There are 5 comments at the moment, we would love to hear your opinion too.

  1. What is this skipton financial services

    Takes commission off client money on mass then takes money off its insurers to pay back to clients!

    Profits miniscule

    Follow the rest of the high street sfs and hang your boots up

  2. £7m+ covered by PI. Thanks guys my premiums up again.

    I long ago came to the conclusion that only owner operated firms are sufficiently invested in the future of their businesses to actively avoid silly advice liabilities.

    All the big boys seem to try & find some clever way of doing things which seem invariably to fail.

    Vanilla investments may not be very sexy but they are reasonably predictable and, properly distributed and documented, hard to complain against.

  3. under-performance fees; are they mad or did they just forget where the crystal ball was stored?

    what a crazy business model!

  4. And the Treasury rub their hands together with glee………

  5. Hampshire Yokel 29th August 2013 at 5:22 am

    “Skipton Building Society is a mutual organisation, which means we are owned by our members and believe in placing them at the heart of everything we do.
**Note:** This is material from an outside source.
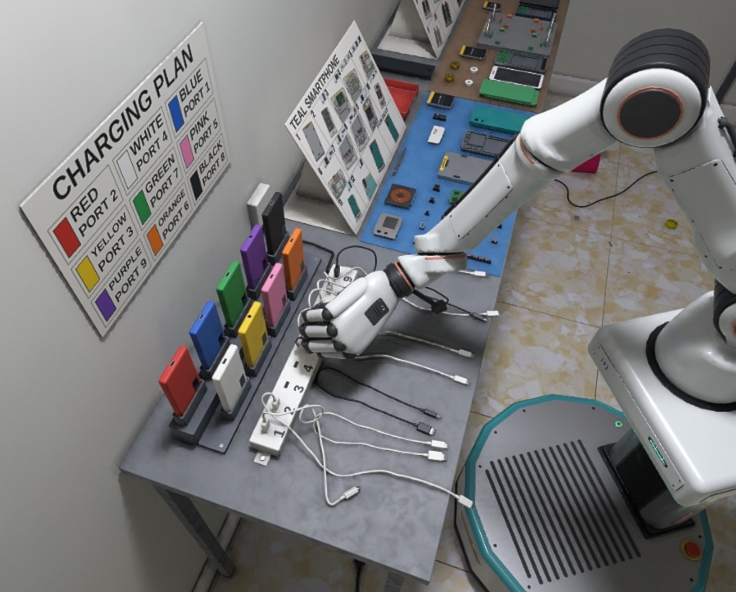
We are run by a board of directors who are responsible for deciding our strategy. They act as trustees, safeguarding Skipton’s assets so that we can continue to offer our members peace of mind, combined with outstanding products and a standard of personal service which is second-to-none.”

    So, in spite of being owned by its customers, it has been conducting its affairs poorly.

    A cynic might offer up interesting views of a mutual society using PI insurance to provide guarantees to customers for investments that should not have guarantees.

    As Simon Webster has suggested, the impact of this could be felt by the rest of the industry.